Но с другой стороны, только родитель знает самые тонкие особенности и нюансы развития ребенка, отмечает даже небольшие изменения, которые произошли за короткий промежуток времени. Специалист должен учитывать те замечания, о которых хочет поведать ему родитель, постараться разобраться в ситуации и решить ее в пользу ребенка. Дать ему шанс на обучение, а не лишать этого шанса.
Глава 28. Психологическое обследование
В назначенный день мы поехали в психоневрологический диспансер на консультацию, чтобы пройти психологическое тестирование и уточнить степень интеллектуального развития Сережи. Психиатр сказала, что мы должны зайти сначала к ней, но я схитрила.
Первым делом мы пошли к психологу. После ожидания в очереди Сережа успел устать и начал капризничать. Невербальные тесты он проходил неравномерно: более сложные задания выполнял лучше, чем простые. Было много отказных реакций. Психолог была в замешательстве.
Буквально за две недели до этого Сережа неожиданно начал рисовать фигурки людей. Я уже видела примеры того, как он нарисовал нашу семью.

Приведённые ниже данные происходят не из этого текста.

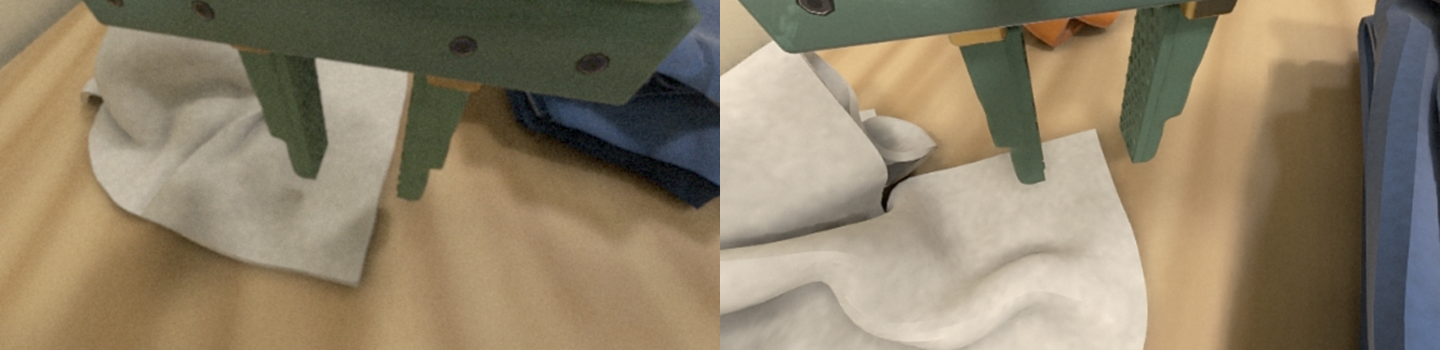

Я решилась. «Нарисуй человечка!» – попросила я в кабинете психолога. Сын нарисовал. У человечка были голова, уши, волосы, глаза, нос, рот, руки, ноги и все пальцы на руках и ногах. Психолог с удовлетворением отметила: «Пограничная норма» (имеется в виду, что уровень интеллектуального развития находится в пределах нормальных значений, соответствующих возрастному этапу развития). Я не отставала: «Напишите заключение!» Она написала.
С результатами мы пошли в кабинет к психиатру. Та с неудовольствием посмотрела на заключение психолога и побежала к ней разбираться. Когда вернулась, раздраженно взяла медицинскую карточку в руки. «Я все равно остаюсь при своем мнении!» А в заключении написала: «Эмоционально-волевая недостаточность».

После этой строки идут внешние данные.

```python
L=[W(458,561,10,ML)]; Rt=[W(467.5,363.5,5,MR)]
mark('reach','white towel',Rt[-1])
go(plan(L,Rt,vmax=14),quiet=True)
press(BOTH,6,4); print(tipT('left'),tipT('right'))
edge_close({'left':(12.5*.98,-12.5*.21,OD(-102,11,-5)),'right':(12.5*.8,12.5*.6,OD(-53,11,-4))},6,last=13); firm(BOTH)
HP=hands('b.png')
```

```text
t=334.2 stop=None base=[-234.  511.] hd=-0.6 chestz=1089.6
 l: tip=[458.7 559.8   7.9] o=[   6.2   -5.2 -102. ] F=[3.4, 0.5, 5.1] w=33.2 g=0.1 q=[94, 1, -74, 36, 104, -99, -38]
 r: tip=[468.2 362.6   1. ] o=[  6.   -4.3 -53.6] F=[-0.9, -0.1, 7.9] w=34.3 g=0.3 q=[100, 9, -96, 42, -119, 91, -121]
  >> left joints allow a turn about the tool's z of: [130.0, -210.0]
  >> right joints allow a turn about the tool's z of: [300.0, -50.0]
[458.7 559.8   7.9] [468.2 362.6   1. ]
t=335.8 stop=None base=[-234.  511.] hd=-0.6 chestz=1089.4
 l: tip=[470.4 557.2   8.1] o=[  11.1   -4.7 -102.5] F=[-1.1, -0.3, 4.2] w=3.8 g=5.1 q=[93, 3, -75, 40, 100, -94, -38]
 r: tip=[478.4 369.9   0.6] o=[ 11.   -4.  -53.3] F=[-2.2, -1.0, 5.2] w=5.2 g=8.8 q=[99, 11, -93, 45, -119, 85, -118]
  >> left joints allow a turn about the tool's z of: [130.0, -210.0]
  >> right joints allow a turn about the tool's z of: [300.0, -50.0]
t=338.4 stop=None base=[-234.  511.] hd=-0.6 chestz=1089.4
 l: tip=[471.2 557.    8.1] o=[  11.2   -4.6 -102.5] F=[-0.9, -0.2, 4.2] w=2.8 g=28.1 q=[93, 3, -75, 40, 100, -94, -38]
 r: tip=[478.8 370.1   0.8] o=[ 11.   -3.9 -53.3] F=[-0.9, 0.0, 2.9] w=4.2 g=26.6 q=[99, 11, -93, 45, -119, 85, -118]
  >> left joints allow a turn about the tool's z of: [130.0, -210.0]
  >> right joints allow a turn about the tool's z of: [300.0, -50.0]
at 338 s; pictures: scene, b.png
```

Я плакала и смеялась одновременно: диагноз РАС не был указан, диагноз УО (умственная отсталость) не был указан!
Это была победа. У моего сына появилась возможность адаптации в садике для детей с нарушением речи.

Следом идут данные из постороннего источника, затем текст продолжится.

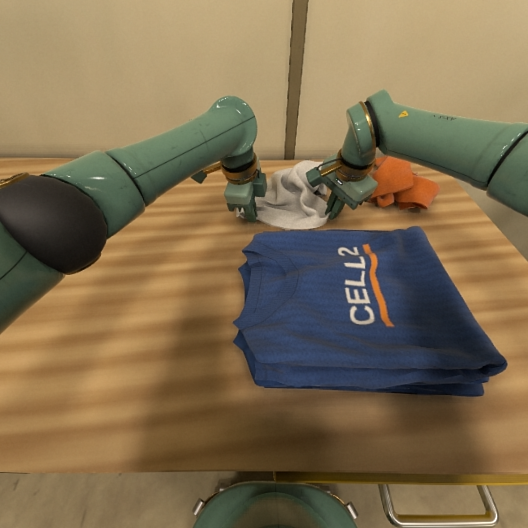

Я понимала, что это всего лишь маленький шажок на бесконечно долгом пути, который нам еще предстоит пройти. Но это был шанс. Мы не могли его упустить.
Мы вышли на улицу. Был март, вокруг серость и грязь, но мне казалось, что горят огни и вокруг раздается треск хлопушек и фейерверков. Я сдавала в жизни много экзаменов и тестов, но НИКОГДА не испытывала такого чувства ликования, как после того визита в диспансер.
Сейчас во всем мире существует практика – оставлять диагноз РАС на всю жизнь, не меняя его [41]. В зарубежных странах это дает преимущества, преференции для получения социальных пособий, трудоустройства.
Поэтому члены семьи не избегают постановки такого диагноза для ребенка, сохраняют его, чтобы получить гарантии социальной защиты.
В России диагноз «аутизм», наоборот, может осложнить жизнь. Ребенка могут не взять в детский сад или школу.
Могут перевести на домашнее обучение из-за трудностей с поведением, коммуникацией или отсутствием необходимых для такого ученика специалистов, например, тьютора. Таким образом, из-за диагноза ребенок будет лишен возможности социализироваться. Поэтому лучшим вариантом на период дошкольного возраста Сережи я считала снятие диагноза. Аутизм четко ассоциировался в голове у нашего лечащего психиатра с умственной отсталостью, и доказательство того, что у ребенка сохранен интеллект, не позволило ей подтвердить этот диагноз. Моему ребенку это давало шанс на успешную адаптацию.
Все психологические тесты, предназначенные для оценки интеллектуального развития (а их великое множество), делятся на вербальные и невербальные. Это значит, что для проведения одних нужно предъявлять инструкцию в виде слов (вербально), а другие можно проводить, пользуясь просто картинками. Есть большая вероятность, что ребенку-аутисту может по какой-то причине не понравиться задание.
Он может не понять инструкцию или человека, который проводит эксперимент. Например, ребенку может быть неприятен тембр голоса специалиста. Или слишком резкий аромат духов. Может найтись тысяча причин, почему ребенок не захочет взаимодействовать со специалистом.
Тест-рисунок не требует непосредственного участия сопровождающего [42]. Ребенок сидит за отдельным столиком, его ничего не раздражает.